BASEプロダクトチームブログ

ネットショップ作成サービス「BASE ( https://thebase.in )」、ショッピングアプリ「BASE ( https://thebase.in/sp )」のプロダクトチームによるブログです。

メンバーシップAppの開発とDDDの実践から得た学び

はじめに

こんにちは、バックエンドエンジニアの@zawaです。
私は入社以来、1年ほどショップオリジナルの「メンバーシップ」(会員制度)を開設できる「メンバーシップApp」の開発に携わってきました。 少し前になりますが、2024年2月末にメンバーシップAppの特典交換機能をリリースしました。
リリース内容の詳細はぜひこちらをご覧ください!

baseu.jp

メンバーシップAppは、モジュラーモノリスのアーキテクチャ上に構築しており、モジュール内部ではドメイン駆動設計(以下、DDD)を採用しています。
先日公開された動画の中でも紹介していますので、ご興味がある方は是非ご覧ください。

【前編】クリーンアーキテクチャの柔軟性を生かしたメンバーシップAppの開発の道筋 - YouTube

【後編】クリーンアーキテクチャの柔軟性を生かしたメンバーシップAppの開発の道筋 - YouTube

本記事では、初めてDDDを採用したチームが直面した課題と、またそれらをどのように克服していったのかをお伝えしたいと思います。何か参考になることがあれば幸いです!

プロジェクトの概要

メンバーシップAppの開発は、次の3段階でリリースし、1st~3rdまでの総期間は1.5年ほどかかりました。

  • 1st:メンバーシップを開設できる機能
  • 2nd:ショップオリジナルのポイントを貯められる機能
  • 3rd:購入時に貯まるオリジナルポイントと、ショップで設定した特典を交換できる機能

領域を分けてコンフリクトしないようにしつつ、2チーム体制で開発を行っていました。 エンジニアだけでも15人前後は関わっており、かなり多くの人が関わっていたプロジェクトでした。
私は1stの途中からチームに参加し、主にショップオーナーさん向けの機能開発を担当してきました。

1st、2ndで得た学び

初めのうちは、チームでの輪読会や組織内の有識者への相談を通じて、徐々にDDDに関する理解を深めていきました。 2ndのリリース後の振り返りの中で、どうすればさらに改善できるかについて、具体的な振り返りを行いました。

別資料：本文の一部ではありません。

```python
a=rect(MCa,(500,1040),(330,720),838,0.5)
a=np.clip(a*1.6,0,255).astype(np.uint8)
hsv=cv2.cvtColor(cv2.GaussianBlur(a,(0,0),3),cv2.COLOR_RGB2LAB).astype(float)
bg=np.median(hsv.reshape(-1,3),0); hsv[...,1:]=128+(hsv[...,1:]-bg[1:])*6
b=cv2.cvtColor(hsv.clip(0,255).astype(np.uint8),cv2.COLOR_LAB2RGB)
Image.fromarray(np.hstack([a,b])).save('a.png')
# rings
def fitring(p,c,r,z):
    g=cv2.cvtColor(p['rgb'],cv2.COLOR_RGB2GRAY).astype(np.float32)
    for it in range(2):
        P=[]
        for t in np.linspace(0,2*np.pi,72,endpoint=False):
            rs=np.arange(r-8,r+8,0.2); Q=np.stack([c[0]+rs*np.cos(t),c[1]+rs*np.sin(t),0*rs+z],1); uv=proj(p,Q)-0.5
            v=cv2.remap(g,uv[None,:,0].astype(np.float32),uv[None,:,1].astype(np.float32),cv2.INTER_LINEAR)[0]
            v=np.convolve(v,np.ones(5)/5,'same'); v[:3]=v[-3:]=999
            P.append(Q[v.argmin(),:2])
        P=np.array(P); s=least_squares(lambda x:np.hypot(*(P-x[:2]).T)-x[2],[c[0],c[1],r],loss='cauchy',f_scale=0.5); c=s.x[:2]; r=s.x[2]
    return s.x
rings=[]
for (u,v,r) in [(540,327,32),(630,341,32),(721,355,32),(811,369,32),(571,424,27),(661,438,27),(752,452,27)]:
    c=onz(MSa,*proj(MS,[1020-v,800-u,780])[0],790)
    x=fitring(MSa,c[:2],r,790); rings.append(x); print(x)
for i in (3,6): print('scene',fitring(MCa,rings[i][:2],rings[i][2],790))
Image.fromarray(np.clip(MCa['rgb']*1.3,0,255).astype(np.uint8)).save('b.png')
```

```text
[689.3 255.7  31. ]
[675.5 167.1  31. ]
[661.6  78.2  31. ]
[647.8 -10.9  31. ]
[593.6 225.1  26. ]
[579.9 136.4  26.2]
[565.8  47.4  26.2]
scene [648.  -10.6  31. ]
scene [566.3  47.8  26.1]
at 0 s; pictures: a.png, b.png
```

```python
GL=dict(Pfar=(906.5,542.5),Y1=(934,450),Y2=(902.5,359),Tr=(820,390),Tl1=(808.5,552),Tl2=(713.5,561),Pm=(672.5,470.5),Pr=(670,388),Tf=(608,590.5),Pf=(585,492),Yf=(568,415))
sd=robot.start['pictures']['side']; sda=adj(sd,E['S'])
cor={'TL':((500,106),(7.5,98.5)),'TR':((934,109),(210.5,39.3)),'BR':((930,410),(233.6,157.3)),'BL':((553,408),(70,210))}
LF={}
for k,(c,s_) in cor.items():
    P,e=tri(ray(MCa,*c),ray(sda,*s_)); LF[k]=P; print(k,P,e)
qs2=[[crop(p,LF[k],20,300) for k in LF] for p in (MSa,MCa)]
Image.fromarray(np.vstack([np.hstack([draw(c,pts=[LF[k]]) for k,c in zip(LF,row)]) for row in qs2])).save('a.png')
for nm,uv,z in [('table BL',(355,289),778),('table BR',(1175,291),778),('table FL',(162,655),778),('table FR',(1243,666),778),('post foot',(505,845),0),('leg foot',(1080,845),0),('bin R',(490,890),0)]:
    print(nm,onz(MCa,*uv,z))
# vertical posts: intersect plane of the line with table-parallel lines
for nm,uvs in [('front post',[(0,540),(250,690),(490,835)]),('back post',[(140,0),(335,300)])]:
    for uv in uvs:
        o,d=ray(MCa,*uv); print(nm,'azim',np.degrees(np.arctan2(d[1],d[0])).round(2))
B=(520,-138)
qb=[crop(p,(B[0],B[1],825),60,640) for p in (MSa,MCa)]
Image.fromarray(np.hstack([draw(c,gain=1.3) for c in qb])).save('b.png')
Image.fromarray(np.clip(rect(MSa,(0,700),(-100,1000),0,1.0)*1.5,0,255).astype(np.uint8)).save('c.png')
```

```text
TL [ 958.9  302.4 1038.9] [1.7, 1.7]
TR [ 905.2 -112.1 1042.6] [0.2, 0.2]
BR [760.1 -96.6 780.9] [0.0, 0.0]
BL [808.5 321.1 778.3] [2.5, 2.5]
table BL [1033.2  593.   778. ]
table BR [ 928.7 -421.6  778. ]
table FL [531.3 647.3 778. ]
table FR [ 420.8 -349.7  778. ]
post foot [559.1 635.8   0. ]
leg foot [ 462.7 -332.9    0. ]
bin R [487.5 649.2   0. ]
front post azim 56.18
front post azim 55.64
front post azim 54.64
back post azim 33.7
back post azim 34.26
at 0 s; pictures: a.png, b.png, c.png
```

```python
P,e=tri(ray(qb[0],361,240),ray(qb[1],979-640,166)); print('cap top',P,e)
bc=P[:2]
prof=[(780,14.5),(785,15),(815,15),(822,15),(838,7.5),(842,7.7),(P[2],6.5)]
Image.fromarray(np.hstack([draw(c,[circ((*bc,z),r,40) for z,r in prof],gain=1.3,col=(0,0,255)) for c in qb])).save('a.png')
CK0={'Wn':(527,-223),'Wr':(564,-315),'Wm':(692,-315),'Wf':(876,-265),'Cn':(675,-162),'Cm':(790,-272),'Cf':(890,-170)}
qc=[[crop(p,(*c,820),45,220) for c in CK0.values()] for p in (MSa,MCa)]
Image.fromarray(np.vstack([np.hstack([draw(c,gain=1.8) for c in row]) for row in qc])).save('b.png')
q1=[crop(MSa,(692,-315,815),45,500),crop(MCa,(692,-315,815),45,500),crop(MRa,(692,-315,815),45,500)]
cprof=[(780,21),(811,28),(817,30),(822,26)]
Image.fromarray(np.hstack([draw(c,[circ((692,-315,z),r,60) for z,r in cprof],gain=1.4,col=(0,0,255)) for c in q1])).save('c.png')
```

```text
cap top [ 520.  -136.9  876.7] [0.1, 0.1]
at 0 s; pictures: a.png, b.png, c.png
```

データモデリングとドメインモデリングの誤解とその影響

まず、1st、2ndでは、データモデリングとドメインモデリングのそれぞれの目的を正しく理解できていなかったね、という話題が出ました。

ドメインモデリングではドメイン領域に焦点を当てて会話し、ドメイン領域への理解を深めることが重要ですが、私たちのチームはデータの永続化や具体的なデータ構造に関する議論に偏っていました。
事前にデータモデリングの勉強会を行い、テーブル構造を事前に検討した影響もあってか、エンティティや値オブジェクトを特定した後も、「このエンティティの永続化が必要か」「どのタイミングで永続化すべきか」「どのようなデータ構造が適切か」という永続化の観点が議論の中心になってしまい、ドメインの振る舞いやルールについて十分な検討を行う前にドメインモデルの実装に進んでしまいました。後になってから、永続化とドメインモデルは別々に考えるべきだった、ということに気づきました。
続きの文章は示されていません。